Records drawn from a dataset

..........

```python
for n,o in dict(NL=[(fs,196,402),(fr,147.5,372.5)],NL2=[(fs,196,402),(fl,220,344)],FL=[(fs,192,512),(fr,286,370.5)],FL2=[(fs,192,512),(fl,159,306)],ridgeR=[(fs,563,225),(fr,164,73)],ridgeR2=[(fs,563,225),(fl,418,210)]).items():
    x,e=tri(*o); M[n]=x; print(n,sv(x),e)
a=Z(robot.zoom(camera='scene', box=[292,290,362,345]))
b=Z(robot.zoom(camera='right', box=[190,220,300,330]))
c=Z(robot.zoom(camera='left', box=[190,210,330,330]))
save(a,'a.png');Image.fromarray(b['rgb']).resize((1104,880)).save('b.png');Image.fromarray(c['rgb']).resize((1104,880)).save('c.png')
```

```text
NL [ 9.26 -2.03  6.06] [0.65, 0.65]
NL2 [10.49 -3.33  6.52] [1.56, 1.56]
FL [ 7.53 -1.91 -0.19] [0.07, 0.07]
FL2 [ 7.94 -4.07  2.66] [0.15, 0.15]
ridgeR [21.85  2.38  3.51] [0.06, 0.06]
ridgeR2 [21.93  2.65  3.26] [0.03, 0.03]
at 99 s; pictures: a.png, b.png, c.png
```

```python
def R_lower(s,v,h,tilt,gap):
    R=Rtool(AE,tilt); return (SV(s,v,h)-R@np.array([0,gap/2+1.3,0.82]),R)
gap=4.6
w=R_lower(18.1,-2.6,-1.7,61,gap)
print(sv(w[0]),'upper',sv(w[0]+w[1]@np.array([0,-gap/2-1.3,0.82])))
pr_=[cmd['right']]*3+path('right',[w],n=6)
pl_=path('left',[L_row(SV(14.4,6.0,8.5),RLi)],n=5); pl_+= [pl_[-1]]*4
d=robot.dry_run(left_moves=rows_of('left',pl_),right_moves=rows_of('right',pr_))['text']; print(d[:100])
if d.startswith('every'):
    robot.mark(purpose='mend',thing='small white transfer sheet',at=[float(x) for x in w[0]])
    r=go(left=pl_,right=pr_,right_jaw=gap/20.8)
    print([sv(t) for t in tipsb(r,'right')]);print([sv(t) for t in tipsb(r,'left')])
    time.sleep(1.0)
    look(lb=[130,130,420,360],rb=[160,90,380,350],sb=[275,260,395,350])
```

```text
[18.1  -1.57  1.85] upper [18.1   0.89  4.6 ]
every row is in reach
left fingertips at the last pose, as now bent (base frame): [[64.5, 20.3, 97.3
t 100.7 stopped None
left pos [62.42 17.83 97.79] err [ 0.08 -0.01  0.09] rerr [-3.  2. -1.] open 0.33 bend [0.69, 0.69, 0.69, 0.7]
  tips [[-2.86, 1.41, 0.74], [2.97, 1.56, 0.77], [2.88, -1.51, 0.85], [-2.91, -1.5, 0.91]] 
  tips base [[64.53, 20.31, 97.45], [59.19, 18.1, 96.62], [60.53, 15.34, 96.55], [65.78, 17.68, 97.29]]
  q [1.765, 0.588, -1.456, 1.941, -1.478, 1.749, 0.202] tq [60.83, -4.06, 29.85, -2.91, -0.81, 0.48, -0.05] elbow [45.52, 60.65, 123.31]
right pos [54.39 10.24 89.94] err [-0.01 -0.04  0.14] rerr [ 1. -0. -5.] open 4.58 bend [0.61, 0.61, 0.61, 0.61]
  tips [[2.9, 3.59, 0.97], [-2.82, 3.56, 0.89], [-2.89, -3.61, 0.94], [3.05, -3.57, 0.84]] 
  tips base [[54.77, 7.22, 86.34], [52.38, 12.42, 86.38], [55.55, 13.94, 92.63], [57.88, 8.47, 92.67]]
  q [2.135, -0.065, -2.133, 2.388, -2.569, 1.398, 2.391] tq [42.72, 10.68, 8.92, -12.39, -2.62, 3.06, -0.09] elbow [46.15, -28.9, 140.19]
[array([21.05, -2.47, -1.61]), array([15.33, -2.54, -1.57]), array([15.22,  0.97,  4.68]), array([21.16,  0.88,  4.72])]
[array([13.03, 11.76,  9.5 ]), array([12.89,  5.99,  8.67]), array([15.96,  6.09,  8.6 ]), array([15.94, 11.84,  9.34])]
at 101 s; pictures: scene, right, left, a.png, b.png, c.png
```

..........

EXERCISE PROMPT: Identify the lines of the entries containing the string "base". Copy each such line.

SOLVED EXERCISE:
left fingertips at the last pose, as now bent (base frame): [[64.5, 20.3, 97.3
  tips base [[64.53, 20.31, 97.45], [59.19, 18.1, 96.62], [60.53, 15.34, 96.55], [65.78, 17.68, 97.29]]
  tips base [[54.77, 7.22, 86.34], [52.38, 12.42, 86.38], [55.55, 13.94, 92.63], [57.88, 8.47, 92.67]]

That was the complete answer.